LATROBE, PA — Saint Vincent College recently received a $150,000 National Science Foundation (NSF) grant with Dr. Mary Regina Boland, C’10, assistant professor of data science, as principal investigator. This funding is part of a $1 million grant with three other institutions: University of Pennsylvania, University of Iowa and University of Virginia.
The project is titled “Personal Determinants of Health-Enhanced Machine Learning Models for Early Prediction of Alzheimer's Disease and Related Dementias.” Fruits of this project will advance national health and promote science and technology development by providing algorithms, software and systems that can train machine learning models on electronic health records for accurate and early prediction of Alzheimer’s Disease and Related Dementias (ADRD).
ADRD are debilitating conditions that affect over 5 million people over the age of 65, characterized by progressive memory loss, cognitive impairment and personality changes, which can further evolve to dementia and death.
The population of the United States is aging, as evidenced by the “Vintage 2024 Population Estimates” released in June by the US Census Bureau. The findings reported that older adults outnumber children in 11 states and nearly half of US counties.

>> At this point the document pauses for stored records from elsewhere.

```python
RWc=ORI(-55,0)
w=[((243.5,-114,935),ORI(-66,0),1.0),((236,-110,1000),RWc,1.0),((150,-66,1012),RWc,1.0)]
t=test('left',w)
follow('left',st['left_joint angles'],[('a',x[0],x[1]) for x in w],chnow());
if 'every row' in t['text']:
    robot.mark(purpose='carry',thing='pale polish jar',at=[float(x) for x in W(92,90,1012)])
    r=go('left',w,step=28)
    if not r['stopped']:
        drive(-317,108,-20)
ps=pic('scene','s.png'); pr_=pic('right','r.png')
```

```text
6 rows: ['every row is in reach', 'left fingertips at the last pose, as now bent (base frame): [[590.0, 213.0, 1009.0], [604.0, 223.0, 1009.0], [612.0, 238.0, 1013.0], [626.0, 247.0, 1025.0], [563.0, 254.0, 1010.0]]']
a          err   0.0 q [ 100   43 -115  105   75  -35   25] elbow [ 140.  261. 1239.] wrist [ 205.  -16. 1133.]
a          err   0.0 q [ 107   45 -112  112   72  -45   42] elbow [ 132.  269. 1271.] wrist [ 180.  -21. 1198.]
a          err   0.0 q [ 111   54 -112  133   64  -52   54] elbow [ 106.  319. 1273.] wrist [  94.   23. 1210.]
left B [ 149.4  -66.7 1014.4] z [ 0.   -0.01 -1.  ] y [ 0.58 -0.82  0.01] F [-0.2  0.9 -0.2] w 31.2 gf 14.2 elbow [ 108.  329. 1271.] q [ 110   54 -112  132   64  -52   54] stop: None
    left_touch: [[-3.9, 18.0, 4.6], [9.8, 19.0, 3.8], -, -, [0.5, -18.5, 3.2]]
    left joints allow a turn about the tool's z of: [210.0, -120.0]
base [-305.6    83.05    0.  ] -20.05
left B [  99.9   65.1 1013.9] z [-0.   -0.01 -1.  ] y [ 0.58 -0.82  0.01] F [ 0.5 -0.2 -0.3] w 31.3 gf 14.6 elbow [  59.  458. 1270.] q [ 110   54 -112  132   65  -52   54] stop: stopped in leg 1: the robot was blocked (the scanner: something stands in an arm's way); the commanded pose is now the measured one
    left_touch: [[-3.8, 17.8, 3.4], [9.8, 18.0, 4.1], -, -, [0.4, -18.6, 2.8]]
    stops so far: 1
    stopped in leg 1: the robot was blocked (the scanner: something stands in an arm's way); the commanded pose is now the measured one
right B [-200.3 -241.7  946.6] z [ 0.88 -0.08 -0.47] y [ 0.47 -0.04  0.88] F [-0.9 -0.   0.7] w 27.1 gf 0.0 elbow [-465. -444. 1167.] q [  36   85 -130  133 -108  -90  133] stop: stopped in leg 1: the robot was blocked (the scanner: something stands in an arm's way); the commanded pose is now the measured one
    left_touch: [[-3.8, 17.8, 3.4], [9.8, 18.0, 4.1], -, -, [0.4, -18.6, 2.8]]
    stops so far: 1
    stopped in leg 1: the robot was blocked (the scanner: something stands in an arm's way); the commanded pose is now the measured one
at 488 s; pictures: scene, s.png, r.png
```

Simultaneously, the number of US citizens suffering from ADRD is growing. Boland warns that unless research provides solutions for early identification and treatment of ADRD, the burden on the nation’s healthcare system will be unparalleled.
“The purpose of this project is to learn patterns from those who have or had ADRD in the past to understand those who may be developing ADRD,” she said. “This could enable us to identify ADRD early and also identify risk factors that could be treated at an earlier stage. With earlier treatment, we are hoping the effects of this devastating disease will be ameliorated.”
Recent studies have shown that personal risk factors such as education, employment and lifestyle or family history significantly influence ADRD onset and progression.
These factors, however, are not recorded in a structured format within existing electronic health records. Personal risk factors are often embedded within the free text of clinical notes or discharge summaries that are not easily searchable, computable or standardized. This creates a major technical barrier for their integration into ADRD prediction models.
The research project aims to develop a computational platform using novel machine learning and natural language processing methods to automatically extract personal risk factors from clinical narratives within electronic health records and leverage them for accurate and early prediction of ADRD. Boland hopes the research identifies existing ADRD risk factors and uncovers new risk factors.
“By learning new risk factors and understanding the patterns of these risk factors, we hope to both identify ADRD earlier in the disease and also identify potential avenues for treatment and other therapies,” she said.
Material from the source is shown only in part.